Die Heckflosse eines startbereiten Lufthansa-Airbus A380 vor einer landenden Boeing 747-400 | Bildquelle: dpa

Tarifstreik bei Lufthansa Neues Angebot - neuer Gegenwind

Stand: 30.11.2016 14:51 Uhr

Im Tarifstreit mit den Piloten hat die Lufthansa ein neues Angebot vorgelegt. Die Gewerkschaft reagierte zunächst verhalten. Für ihren radikalen Kurs bekommen die Piloten allerdings mittlerweile Gegenwind von Teilen der übrigen Belegschaft zu spüren.

Im zermürbenden Streit mit den Piloten will die Lufthansa die Gewerkschaft mit einem neuen Angebot zurück an den Verhandlungstisch holen: Die Airline bietet eine Erhöhung der Bezüge in zwei Stufen um insgesamt 4,4 Prozent und eine zusätzliche Einmalzahlung an. Man wolle dringend weiteren Schaden vom Unternehmen abwenden, so das Unternehmen.
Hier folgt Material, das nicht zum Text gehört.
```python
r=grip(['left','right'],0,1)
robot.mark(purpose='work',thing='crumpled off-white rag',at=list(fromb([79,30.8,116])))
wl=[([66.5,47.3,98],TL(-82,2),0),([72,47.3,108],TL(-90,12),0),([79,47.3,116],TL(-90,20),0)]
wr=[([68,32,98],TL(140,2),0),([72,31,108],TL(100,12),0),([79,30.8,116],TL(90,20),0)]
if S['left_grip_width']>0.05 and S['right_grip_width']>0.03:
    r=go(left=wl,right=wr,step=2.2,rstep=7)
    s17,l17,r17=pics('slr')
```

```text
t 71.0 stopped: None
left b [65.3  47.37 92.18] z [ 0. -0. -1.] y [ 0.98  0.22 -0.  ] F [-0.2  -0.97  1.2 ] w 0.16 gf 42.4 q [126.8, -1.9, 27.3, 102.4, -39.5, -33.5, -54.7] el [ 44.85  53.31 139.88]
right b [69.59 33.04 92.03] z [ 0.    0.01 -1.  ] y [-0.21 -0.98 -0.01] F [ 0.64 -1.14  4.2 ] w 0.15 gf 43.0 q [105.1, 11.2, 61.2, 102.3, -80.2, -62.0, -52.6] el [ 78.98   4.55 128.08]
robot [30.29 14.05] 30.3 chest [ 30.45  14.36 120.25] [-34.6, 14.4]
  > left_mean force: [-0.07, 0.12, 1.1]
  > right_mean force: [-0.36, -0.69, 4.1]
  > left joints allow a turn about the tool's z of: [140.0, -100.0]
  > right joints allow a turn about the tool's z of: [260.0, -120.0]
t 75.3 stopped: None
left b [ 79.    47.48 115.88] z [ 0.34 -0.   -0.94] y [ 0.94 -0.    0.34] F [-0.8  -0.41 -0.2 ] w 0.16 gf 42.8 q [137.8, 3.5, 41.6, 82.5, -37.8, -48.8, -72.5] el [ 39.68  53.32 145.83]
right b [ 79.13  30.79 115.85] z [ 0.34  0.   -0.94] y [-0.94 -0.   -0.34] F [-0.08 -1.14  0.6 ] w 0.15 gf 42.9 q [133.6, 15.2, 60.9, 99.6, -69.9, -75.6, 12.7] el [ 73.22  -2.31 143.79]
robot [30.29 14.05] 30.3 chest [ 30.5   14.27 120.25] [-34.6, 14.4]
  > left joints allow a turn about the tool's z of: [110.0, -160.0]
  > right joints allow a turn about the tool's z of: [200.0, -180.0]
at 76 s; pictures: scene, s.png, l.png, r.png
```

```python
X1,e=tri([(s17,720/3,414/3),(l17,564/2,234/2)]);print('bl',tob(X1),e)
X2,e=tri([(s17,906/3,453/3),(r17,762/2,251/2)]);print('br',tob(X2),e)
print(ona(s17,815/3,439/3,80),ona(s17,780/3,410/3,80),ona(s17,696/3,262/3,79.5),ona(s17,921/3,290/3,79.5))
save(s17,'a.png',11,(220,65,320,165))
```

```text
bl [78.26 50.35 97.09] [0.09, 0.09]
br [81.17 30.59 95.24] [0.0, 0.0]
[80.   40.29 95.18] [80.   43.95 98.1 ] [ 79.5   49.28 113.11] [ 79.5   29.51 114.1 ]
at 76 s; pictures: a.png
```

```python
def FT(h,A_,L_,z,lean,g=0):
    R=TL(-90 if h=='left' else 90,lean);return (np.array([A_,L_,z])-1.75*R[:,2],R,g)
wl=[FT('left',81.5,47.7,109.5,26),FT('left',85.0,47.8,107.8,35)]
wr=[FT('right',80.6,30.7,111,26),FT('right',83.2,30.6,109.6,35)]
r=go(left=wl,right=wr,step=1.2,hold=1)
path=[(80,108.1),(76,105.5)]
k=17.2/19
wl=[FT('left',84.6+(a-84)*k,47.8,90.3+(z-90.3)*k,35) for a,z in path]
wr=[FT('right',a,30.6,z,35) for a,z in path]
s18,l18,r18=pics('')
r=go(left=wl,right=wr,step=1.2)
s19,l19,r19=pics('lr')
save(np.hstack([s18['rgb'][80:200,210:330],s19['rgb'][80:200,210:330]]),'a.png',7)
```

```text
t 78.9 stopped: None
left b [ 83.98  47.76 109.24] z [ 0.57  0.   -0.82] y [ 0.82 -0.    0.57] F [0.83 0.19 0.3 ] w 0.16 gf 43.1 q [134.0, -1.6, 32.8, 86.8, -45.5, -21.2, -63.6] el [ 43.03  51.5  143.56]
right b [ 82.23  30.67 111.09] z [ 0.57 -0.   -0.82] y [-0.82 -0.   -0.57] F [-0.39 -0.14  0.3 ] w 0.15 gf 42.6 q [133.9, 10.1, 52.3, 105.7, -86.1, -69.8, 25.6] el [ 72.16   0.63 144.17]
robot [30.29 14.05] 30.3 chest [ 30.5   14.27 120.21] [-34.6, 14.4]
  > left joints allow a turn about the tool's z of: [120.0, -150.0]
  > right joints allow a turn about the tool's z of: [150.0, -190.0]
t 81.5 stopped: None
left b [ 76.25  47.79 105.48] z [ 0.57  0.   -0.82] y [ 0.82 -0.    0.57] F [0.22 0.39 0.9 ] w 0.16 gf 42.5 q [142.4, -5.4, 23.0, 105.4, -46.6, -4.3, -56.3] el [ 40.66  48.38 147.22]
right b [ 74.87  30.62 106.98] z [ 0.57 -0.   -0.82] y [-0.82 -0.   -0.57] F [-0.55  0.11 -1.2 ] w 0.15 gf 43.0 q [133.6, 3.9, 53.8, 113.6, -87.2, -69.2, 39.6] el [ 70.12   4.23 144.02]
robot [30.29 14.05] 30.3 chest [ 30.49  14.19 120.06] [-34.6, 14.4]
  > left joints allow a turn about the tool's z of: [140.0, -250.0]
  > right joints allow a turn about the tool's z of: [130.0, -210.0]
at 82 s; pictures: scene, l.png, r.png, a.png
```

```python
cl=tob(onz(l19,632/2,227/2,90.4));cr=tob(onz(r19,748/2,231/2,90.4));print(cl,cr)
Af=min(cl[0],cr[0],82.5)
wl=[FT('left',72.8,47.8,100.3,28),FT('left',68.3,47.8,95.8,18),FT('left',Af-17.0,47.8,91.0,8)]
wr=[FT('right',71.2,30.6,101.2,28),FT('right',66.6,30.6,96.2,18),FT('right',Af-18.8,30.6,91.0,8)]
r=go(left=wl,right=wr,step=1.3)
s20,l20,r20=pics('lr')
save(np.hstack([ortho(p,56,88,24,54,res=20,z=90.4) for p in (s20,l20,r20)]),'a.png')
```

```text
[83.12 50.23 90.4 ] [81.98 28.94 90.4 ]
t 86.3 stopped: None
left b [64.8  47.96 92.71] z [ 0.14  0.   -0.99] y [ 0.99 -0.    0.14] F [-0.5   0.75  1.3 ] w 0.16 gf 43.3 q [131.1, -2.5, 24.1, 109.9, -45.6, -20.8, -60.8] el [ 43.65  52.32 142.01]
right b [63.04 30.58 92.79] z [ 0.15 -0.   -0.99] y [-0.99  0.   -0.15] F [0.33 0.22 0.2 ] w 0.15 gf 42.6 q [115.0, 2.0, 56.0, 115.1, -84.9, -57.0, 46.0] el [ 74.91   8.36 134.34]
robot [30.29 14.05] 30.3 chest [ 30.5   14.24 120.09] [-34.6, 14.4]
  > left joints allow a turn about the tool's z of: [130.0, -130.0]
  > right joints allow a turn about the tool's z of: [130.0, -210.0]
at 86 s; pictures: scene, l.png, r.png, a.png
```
Das Angebot wurde der Gewerkschaft bereits gestern Abend unterbreitet. Im einzelnen bietet die Lufthansa für 2016 eine Vergütungserhöhung um 2,4 Prozent und für 2017 um weitere 2,0 Prozent. Dieses Angebot sei nicht an weitere Bedingungen geknüpft, so der Konzern.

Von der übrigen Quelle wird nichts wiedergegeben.